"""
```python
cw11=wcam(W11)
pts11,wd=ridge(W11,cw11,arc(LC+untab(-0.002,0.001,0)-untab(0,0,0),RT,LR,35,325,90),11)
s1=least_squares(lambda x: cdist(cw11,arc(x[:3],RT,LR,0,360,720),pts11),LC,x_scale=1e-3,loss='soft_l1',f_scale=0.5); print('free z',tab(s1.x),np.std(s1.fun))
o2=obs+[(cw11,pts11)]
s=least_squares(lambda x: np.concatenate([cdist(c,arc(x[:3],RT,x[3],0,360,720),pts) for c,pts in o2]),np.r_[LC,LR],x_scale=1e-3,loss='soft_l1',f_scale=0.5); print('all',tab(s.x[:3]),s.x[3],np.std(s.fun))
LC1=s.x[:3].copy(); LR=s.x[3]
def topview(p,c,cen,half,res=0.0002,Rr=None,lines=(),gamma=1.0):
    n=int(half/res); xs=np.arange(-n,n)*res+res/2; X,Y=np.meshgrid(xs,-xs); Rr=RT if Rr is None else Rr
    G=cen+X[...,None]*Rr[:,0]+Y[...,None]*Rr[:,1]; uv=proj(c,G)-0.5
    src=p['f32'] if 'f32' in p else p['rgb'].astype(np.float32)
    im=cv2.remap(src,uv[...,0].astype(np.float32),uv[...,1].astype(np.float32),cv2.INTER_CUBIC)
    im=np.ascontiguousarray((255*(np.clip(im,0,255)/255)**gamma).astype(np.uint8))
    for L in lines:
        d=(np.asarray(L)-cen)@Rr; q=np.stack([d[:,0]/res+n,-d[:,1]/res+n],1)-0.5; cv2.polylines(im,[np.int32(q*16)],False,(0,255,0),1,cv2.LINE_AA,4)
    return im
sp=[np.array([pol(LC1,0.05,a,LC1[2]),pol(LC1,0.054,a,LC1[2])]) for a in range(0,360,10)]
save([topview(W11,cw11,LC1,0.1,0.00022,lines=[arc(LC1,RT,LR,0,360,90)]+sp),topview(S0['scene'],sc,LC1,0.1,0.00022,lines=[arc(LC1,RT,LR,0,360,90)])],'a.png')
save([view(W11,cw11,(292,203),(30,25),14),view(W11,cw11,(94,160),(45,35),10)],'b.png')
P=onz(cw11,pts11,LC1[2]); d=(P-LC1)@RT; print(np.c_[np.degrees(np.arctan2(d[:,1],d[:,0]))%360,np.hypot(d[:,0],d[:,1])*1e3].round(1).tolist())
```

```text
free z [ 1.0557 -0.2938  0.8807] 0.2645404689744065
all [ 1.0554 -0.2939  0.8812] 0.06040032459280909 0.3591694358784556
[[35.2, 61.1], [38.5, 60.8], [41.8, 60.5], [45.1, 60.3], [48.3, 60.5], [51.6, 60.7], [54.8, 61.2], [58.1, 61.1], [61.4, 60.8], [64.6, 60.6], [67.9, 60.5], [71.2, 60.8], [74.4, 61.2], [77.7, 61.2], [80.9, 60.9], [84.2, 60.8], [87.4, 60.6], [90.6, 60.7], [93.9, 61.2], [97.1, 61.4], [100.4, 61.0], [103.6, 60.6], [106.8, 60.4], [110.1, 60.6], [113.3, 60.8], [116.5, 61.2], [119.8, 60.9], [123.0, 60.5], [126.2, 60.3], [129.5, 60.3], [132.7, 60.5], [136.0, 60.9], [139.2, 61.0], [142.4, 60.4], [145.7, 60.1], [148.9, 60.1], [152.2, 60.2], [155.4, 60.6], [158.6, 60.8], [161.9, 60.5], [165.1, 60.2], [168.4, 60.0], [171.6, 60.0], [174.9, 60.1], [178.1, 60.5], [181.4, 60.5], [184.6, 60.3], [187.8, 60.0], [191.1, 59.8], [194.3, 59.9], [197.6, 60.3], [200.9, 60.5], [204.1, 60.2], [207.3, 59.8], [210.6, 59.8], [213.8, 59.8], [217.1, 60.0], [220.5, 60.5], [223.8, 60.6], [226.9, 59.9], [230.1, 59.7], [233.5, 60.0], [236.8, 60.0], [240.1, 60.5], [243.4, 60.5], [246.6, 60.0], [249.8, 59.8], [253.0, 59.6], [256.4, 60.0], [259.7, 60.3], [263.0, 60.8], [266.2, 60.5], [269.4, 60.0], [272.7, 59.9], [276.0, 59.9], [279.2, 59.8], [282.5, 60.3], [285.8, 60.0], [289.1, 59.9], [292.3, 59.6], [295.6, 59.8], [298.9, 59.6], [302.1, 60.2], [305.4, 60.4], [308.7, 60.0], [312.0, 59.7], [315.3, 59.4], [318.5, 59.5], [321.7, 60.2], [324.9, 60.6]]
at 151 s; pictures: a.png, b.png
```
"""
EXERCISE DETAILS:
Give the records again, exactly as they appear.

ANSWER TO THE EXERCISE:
```python
cw11=wcam(W11)
pts11,wd=ridge(W11,cw11,arc(LC+untab(-0.002,0.001,0)-untab(0,0,0),RT,LR,35,325,90),11)
s1=least_squares(lambda x: cdist(cw11,arc(x[:3],RT,LR,0,360,720),pts11),LC,x_scale=1e-3,loss='soft_l1',f_scale=0.5); print('free z',tab(s1.x),np.std(s1.fun))
o2=obs+[(cw11,pts11)]
s=least_squares(lambda x: np.concatenate([cdist(c,arc(x[:3],RT,x[3],0,360,720),pts) for c,pts in o2]),np.r_[LC,LR],x_scale=1e-3,loss='soft_l1',f_scale=0.5); print('all',tab(s.x[:3]),s.x[3],np.std(s.fun))
LC1=s.x[:3].copy(); LR=s.x[3]
def topview(p,c,cen,half,res=0.0002,Rr=None,lines=(),gamma=1.0):
    n=int(half/res); xs=np.arange(-n,n)*res+res/2; X,Y=np.meshgrid(xs,-xs); Rr=RT if Rr is None else Rr
    G=cen+X[...,None]*Rr[:,0]+Y[...,None]*Rr[:,1]; uv=proj(c,G)-0.5
    src=p['f32'] if 'f32' in p else p['rgb'].astype(np.float32)
    im=cv2.remap(src,uv[...,0].astype(np.float32),uv[...,1].astype(np.float32),cv2.INTER_CUBIC)
    im=np.ascontiguousarray((255*(np.clip(im,0,255)/255)**gamma).astype(np.uint8))
    for L in lines:
        d=(np.asarray(L)-cen)@Rr; q=np.stack([d[:,0]/res+n,-d[:,1]/res+n],1)-0.5; cv2.polylines(im,[np.int32(q*16)],False,(0,255,0),1,cv2.LINE_AA,4)
    return im
sp=[np.array([pol(LC1,0.05,a,LC1[2]),pol(LC1,0.054,a,LC1[2])]) for a in range(0,360,10)]
save([topview(W11,cw11,LC1,0.1,0.00022,lines=[arc(LC1,RT,LR,0,360,90)]+sp),topview(S0['scene'],sc,LC1,0.1,0.00022,lines=[arc(LC1,RT,LR,0,360,90)])],'a.png')
save([view(W11,cw11,(292,203),(30,25),14),view(W11,cw11,(94,160),(45,35),10)],'b.png')
P=onz(cw11,pts11,LC1[2]); d=(P-LC1)@RT; print(np.c_[np.degrees(np.arctan2(d[:,1],d[:,0]))%360,np.hypot(d[:,0],d[:,1])*1e3].round(1).tolist())
```

```text
free z [ 1.0557 -0.2938  0.8807] 0.2645404689744065
all [ 1.0554 -0.2939  0.8812] 0.06040032459280909 0.3591694358784556
[[35.2, 61.1], [38.5, 60.8], [41.8, 60.5], [45.1, 60.3], [48.3, 60.5], [51.6, 60.7], [54.8, 61.2], [58.1, 61.1], [61.4, 60.8], [64.6, 60.6], [67.9, 60.5], [71.2, 60.8], [74.4, 61.2], [77.7, 61.2], [80.9, 60.9], [84.2, 60.8], [87.4, 60.6], [90.6, 60.7], [93.9, 61.2], [97.1, 61.4], [100.4, 61.0], [103.6, 60.6], [106.8, 60.4], [110.1, 60.6], [113.3, 60.8], [116.5, 61.2], [119.8, 60.9], [123.0, 60.5], [126.2, 60.3], [129.5, 60.3], [132.7, 60.5], [136.0, 60.9], [139.2, 61.0], [142.4, 60.4], [145.7, 60.1], [148.9, 60.1], [152.2, 60.2], [155.4, 60.6], [158.6, 60.8], [161.9, 60.5], [165.1, 60.2], [168.4, 60.0], [171.6, 60.0], [174.9, 60.1], [178.1, 60.5], [181.4, 60.5], [184.6, 60.3], [187.8, 60.0], [191.1, 59.8], [194.3, 59.9], [197.6, 60.3], [200.9, 60.5], [204.1, 60.2], [207.3, 59.8], [210.6, 59.8], [213.8, 59.8], [217.1, 60.0], [220.5, 60.5], [223.8, 60.6], [226.9, 59.9], [230.1, 59.7], [233.5, 60.0], [236.8, 60.0], [240.1, 60.5], [243.4, 60.5], [246.6, 60.0], [249.8, 59.8], [253.0, 59.6], [256.4, 60.0], [259.7, 60.3], [263.0, 60.8], [266.2, 60.5], [269.4, 60.0], [272.7, 59.9], [276.0, 59.9], [279.2, 59.8], [282.5, 60.3], [285.8, 60.0], [289.1, 59.9], [292.3, 59.6], [295.6, 59.8], [298.9, 59.6], [302.1, 60.2], [305.4, 60.4], [308.7, 60.0], [312.0, 59.7], [315.3, 59.4], [318.5, 59.5], [321.7, 60.2], [324.9, 60.6]]
at 151 s; pictures: a.png, b.png
```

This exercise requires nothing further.